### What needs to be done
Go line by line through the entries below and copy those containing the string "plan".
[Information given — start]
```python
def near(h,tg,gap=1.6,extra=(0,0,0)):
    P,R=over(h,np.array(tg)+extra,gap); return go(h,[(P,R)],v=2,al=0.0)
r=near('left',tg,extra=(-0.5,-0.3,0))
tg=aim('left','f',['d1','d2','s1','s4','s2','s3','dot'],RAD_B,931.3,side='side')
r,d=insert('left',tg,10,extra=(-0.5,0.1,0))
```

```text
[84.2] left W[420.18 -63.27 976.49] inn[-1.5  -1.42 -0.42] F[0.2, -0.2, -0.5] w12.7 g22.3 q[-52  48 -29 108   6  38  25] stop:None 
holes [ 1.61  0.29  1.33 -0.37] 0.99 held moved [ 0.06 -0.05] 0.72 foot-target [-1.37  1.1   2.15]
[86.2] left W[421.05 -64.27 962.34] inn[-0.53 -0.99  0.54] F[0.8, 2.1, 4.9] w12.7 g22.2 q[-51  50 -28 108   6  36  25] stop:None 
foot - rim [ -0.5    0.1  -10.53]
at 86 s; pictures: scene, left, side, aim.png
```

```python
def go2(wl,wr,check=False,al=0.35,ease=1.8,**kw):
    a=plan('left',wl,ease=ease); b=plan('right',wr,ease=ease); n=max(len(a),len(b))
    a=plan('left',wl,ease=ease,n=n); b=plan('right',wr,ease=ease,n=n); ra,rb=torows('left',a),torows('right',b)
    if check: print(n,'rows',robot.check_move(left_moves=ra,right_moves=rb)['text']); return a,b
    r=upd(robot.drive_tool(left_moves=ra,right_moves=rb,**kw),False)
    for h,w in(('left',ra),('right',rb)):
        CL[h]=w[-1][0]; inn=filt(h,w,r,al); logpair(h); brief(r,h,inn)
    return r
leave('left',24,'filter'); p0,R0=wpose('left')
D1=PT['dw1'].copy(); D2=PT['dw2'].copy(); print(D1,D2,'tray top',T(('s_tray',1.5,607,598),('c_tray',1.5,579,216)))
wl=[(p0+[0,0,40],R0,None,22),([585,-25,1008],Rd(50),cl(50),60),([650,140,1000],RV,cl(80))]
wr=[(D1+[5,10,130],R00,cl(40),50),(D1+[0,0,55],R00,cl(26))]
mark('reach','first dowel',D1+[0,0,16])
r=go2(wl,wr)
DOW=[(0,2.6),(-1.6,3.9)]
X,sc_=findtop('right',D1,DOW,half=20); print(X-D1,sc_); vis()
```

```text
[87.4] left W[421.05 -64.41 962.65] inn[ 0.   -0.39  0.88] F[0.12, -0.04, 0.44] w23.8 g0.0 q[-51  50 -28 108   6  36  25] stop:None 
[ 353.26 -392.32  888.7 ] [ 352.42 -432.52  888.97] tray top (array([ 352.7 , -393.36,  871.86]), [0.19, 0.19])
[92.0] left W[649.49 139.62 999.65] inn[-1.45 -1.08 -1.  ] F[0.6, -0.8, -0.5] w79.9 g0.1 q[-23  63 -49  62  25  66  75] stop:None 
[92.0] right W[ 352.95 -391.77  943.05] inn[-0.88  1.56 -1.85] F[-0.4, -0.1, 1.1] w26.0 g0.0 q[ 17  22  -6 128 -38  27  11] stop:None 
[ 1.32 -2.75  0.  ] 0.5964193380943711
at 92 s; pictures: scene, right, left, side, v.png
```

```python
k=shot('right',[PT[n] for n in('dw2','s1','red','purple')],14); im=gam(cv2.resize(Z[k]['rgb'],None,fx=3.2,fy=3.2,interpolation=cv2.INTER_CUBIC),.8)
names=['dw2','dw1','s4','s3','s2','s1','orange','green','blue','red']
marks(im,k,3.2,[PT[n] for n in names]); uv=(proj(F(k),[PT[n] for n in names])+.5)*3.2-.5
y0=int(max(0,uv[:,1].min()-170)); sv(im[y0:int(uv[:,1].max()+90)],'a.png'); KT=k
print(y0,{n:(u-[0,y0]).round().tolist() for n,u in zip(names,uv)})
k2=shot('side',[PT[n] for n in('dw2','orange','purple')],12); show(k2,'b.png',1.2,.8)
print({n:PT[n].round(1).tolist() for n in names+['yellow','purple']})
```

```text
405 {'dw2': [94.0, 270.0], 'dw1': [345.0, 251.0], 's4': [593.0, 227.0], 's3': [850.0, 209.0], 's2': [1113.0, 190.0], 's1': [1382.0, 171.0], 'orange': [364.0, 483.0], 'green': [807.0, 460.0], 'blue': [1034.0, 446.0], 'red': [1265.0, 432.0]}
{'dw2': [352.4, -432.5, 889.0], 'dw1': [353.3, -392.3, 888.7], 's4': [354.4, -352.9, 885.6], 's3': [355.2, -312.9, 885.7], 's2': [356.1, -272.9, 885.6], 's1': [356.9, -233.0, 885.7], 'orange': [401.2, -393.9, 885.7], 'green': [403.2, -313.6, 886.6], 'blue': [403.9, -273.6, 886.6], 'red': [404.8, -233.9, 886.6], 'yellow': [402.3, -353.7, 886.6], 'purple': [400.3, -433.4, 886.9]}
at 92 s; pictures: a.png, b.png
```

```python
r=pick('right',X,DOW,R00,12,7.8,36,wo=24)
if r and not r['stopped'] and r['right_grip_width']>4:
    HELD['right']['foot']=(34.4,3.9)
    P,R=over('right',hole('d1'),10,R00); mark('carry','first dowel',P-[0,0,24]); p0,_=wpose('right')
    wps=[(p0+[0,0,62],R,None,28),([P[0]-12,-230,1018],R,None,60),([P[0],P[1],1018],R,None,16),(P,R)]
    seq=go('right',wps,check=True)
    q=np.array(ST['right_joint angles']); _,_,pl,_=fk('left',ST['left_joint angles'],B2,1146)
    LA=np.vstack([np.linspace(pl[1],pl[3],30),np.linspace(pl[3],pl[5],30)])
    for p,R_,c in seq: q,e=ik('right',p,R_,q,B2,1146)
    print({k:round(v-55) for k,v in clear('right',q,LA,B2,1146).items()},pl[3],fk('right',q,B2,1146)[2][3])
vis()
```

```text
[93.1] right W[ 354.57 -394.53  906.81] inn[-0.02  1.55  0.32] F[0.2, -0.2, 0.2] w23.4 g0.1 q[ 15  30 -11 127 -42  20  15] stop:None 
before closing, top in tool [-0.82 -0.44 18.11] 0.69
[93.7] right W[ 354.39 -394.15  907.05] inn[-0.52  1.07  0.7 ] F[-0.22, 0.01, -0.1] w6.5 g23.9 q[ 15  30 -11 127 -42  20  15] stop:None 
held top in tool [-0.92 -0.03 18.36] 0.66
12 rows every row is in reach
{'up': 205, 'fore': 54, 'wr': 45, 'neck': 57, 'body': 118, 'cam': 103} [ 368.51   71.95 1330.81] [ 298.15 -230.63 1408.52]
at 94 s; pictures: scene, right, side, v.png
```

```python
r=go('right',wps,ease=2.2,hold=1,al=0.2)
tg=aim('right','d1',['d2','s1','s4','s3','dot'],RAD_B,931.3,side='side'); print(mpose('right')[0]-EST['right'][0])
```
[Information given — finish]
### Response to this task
    a=plan('left',wl,ease=ease); b=plan('right',wr,ease=ease); n=max(len(a),len(b))
    a=plan('left',wl,ease=ease,n=n); b=plan('right',wr,ease=ease,n=n); ra,rb=torows('left',a),torows('right',b)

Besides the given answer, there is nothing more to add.